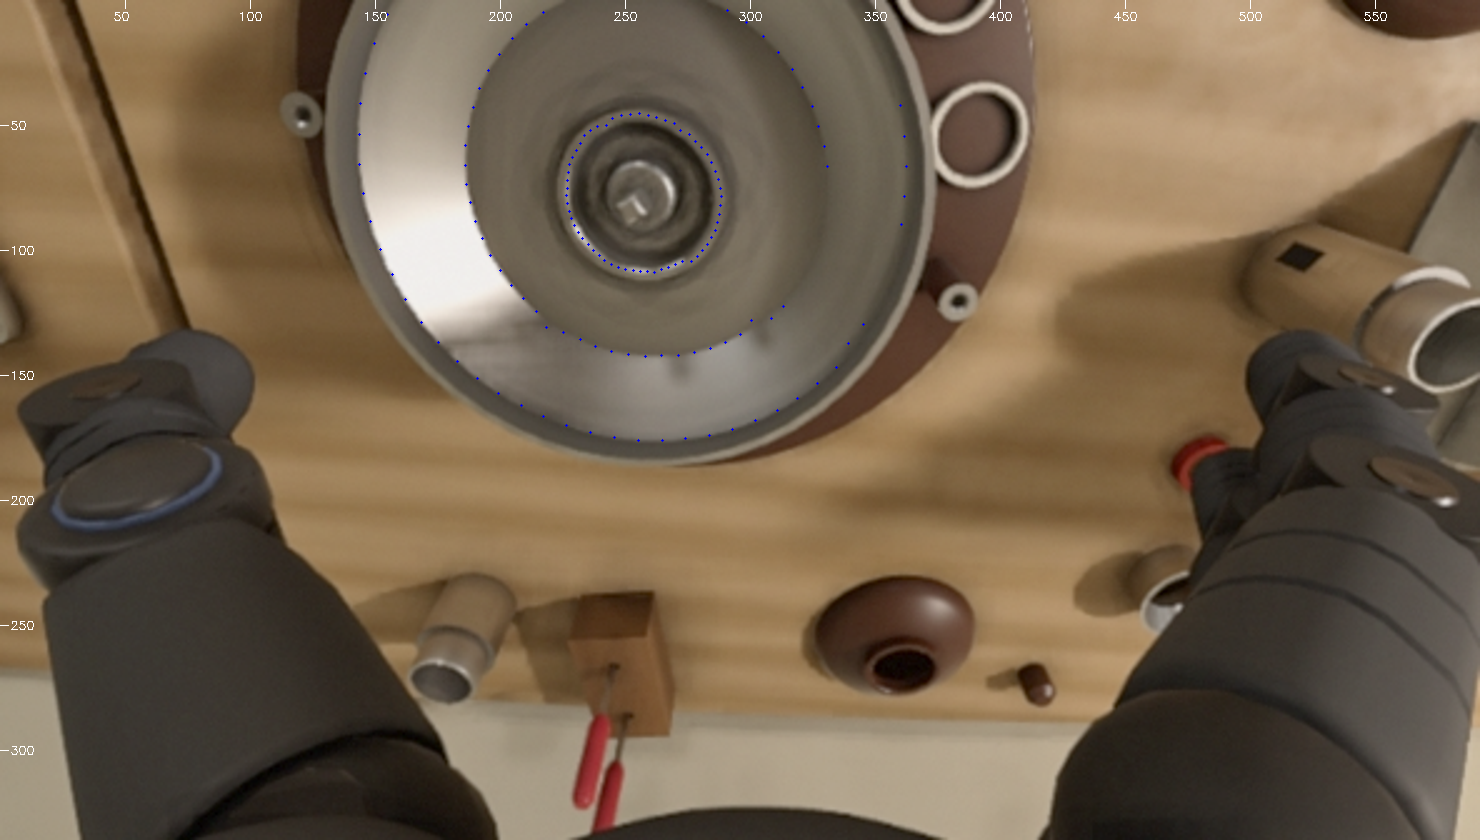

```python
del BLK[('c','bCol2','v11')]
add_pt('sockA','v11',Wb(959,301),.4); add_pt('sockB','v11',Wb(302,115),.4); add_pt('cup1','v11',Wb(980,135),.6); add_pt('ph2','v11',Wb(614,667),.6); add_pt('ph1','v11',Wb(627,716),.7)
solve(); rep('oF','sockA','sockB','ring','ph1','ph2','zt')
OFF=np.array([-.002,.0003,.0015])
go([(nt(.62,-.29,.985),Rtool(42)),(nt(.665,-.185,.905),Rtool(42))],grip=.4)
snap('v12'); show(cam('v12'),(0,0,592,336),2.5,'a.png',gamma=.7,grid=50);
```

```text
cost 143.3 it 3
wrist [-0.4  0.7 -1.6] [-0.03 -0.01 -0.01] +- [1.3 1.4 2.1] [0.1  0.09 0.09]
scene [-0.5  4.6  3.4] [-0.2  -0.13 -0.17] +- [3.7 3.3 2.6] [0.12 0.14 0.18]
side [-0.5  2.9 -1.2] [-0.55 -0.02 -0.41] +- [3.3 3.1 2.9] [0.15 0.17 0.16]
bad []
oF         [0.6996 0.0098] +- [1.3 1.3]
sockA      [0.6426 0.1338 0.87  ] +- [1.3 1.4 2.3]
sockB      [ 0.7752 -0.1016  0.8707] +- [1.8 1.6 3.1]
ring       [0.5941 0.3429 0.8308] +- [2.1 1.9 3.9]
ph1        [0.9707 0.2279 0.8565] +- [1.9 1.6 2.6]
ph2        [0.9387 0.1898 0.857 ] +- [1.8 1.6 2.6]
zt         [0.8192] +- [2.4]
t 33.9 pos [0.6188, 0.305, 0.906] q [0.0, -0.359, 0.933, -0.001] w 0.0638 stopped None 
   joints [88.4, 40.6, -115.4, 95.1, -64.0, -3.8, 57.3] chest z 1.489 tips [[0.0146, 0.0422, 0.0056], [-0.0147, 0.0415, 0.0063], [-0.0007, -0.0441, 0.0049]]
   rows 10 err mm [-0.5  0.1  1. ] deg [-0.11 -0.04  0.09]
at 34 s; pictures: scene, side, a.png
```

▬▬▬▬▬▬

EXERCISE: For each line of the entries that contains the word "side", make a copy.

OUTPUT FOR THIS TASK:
side [-0.5  2.9 -1.2] [-0.55 -0.02 -0.41] +- [3.3 3.1 2.9] [0.15 0.17 0.16]
at 34 s; pictures: scene, side, a.png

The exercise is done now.